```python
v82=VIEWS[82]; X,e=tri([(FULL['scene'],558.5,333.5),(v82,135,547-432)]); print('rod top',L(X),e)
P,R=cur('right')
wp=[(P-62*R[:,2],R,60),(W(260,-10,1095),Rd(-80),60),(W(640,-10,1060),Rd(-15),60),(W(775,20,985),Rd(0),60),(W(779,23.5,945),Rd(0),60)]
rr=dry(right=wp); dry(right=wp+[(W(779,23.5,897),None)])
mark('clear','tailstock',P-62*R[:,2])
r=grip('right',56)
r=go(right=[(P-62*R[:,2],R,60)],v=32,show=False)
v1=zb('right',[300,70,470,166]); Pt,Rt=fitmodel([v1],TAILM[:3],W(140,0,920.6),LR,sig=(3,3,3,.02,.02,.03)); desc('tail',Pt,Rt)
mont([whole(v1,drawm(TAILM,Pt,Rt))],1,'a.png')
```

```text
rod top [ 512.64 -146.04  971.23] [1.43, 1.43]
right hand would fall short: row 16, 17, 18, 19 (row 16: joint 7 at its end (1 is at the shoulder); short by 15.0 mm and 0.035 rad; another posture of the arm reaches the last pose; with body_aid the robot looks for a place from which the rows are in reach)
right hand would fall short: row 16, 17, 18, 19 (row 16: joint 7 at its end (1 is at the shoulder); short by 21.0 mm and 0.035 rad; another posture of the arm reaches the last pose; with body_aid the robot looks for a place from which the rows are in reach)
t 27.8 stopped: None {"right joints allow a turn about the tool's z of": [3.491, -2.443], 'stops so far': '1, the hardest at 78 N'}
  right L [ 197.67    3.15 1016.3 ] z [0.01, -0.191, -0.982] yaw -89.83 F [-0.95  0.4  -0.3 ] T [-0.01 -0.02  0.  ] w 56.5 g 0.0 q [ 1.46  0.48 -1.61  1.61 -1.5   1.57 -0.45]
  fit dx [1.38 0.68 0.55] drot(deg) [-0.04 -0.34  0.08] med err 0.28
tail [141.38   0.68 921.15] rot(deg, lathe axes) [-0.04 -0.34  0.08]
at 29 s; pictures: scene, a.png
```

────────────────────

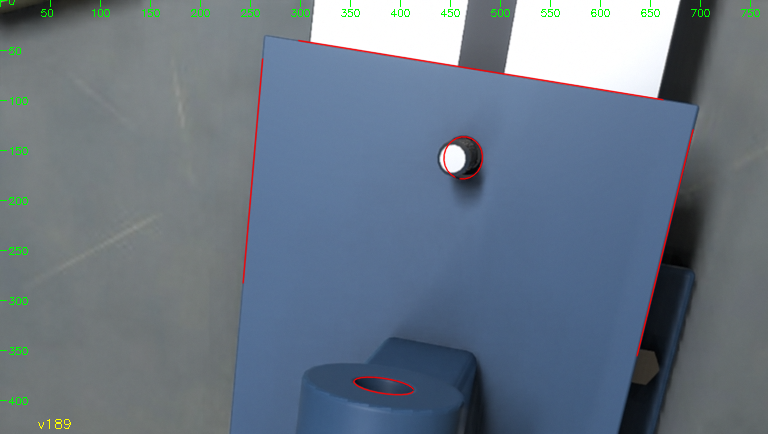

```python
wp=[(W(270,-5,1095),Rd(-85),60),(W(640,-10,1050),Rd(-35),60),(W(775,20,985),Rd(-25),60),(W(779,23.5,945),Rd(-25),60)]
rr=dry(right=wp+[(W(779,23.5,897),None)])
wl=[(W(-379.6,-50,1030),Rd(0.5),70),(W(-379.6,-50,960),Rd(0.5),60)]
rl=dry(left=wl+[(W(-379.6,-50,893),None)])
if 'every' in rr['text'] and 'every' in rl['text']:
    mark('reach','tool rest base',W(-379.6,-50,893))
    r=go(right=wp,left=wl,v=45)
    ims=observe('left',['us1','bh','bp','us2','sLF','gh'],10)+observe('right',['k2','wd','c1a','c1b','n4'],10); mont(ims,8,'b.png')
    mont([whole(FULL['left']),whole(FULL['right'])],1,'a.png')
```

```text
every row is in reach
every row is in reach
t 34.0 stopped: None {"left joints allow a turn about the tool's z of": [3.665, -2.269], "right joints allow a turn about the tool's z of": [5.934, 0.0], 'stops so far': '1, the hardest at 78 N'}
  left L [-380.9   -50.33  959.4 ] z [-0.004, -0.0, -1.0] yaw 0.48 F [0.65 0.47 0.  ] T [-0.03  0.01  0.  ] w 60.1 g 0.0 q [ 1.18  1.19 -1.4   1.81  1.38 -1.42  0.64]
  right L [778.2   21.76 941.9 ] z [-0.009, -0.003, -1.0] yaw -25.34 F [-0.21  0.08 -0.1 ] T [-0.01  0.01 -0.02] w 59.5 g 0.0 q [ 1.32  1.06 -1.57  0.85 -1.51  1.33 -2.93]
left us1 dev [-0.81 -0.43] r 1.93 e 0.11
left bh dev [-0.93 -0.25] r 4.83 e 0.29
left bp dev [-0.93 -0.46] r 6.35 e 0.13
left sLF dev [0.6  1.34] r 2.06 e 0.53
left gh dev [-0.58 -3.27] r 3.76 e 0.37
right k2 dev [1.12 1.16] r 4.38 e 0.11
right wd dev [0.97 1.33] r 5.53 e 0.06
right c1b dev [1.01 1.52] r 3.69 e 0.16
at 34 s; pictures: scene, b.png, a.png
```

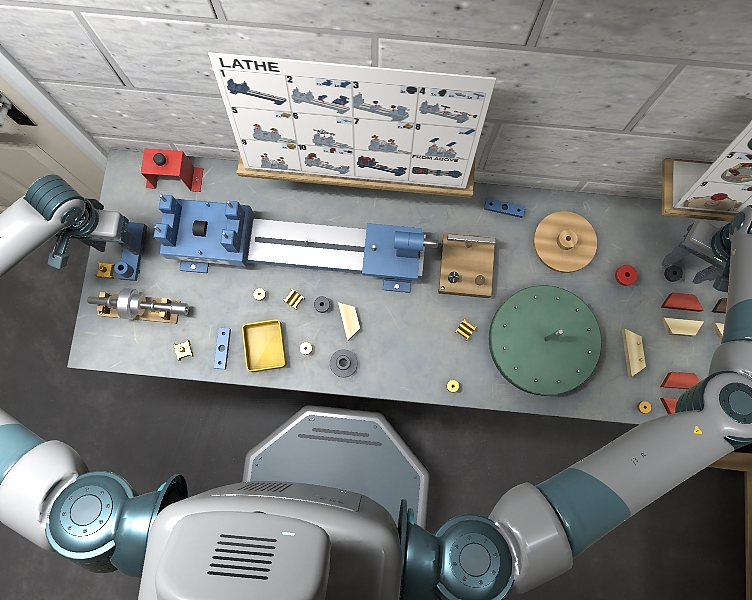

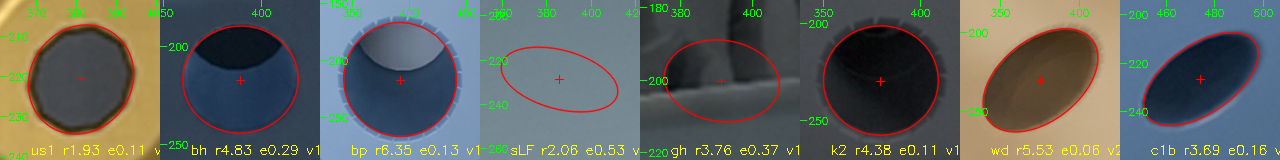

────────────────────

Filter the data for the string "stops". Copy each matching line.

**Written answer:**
t 27.8 stopped: None {"right joints allow a turn about the tool's z of": [3.491, -2.443], 'stops so far': '1, the hardest at 78 N'}
t 34.0 stopped: None {"left joints allow a turn about the tool's z of": [3.665, -2.269], "right joints allow a turn about the tool's z of": [5.934, 0.0], 'stops so far': '1, the hardest at 78 N'}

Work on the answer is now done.